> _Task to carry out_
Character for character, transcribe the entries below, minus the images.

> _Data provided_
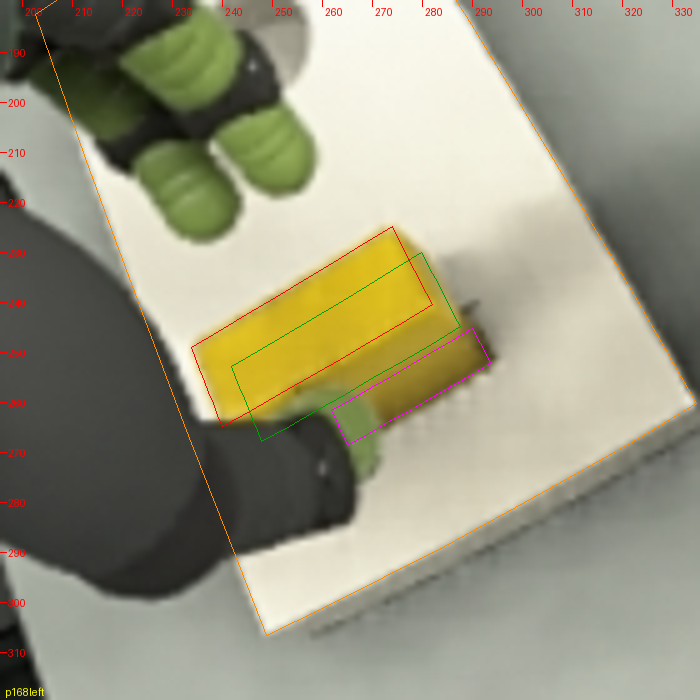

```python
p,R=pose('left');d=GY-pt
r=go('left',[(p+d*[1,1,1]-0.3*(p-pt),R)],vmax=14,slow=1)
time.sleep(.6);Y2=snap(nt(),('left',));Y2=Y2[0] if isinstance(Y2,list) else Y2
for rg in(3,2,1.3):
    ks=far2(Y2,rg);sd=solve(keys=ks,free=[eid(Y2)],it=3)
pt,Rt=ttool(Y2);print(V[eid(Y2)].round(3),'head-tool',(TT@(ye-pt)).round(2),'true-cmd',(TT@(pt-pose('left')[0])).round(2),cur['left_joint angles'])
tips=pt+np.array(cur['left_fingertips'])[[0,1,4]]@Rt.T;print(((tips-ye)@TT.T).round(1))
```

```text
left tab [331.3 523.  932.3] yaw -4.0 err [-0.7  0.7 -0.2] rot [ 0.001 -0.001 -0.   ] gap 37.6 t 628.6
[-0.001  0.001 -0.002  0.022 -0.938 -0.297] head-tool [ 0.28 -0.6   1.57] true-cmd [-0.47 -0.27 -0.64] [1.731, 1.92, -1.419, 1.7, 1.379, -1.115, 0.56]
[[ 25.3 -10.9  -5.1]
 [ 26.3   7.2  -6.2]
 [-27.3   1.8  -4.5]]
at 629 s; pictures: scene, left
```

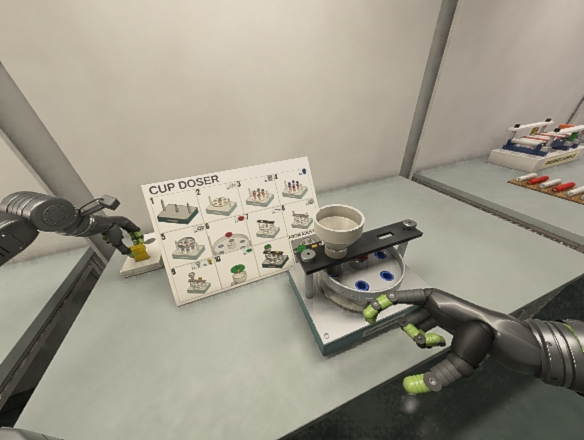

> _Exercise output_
```python
p,R=pose('left');d=GY-pt
r=go('left',[(p+d*[1,1,1]-0.3*(p-pt),R)],vmax=14,slow=1)
time.sleep(.6);Y2=snap(nt(),('left',));Y2=Y2[0] if isinstance(Y2,list) else Y2
for rg in(3,2,1.3):
    ks=far2(Y2,rg);sd=solve(keys=ks,free=[eid(Y2)],it=3)
pt,Rt=ttool(Y2);print(V[eid(Y2)].round(3),'head-tool',(TT@(ye-pt)).round(2),'true-cmd',(TT@(pt-pose('left')[0])).round(2),cur['left_joint angles'])
tips=pt+np.array(cur['left_fingertips'])[[0,1,4]]@Rt.T;print(((tips-ye)@TT.T).round(1))
```

```text
left tab [331.3 523.  932.3] yaw -4.0 err [-0.7  0.7 -0.2] rot [ 0.001 -0.001 -0.   ] gap 37.6 t 628.6
[-0.001  0.001 -0.002  0.022 -0.938 -0.297] head-tool [ 0.28 -0.6   1.57] true-cmd [-0.47 -0.27 -0.64] [1.731, 1.92, -1.419, 1.7, 1.379, -1.115, 0.56]
[[ 25.3 -10.9  -5.1]
 [ 26.3   7.2  -6.2]
 [-27.3   1.8  -4.5]]
at 629 s; pictures: scene, left
```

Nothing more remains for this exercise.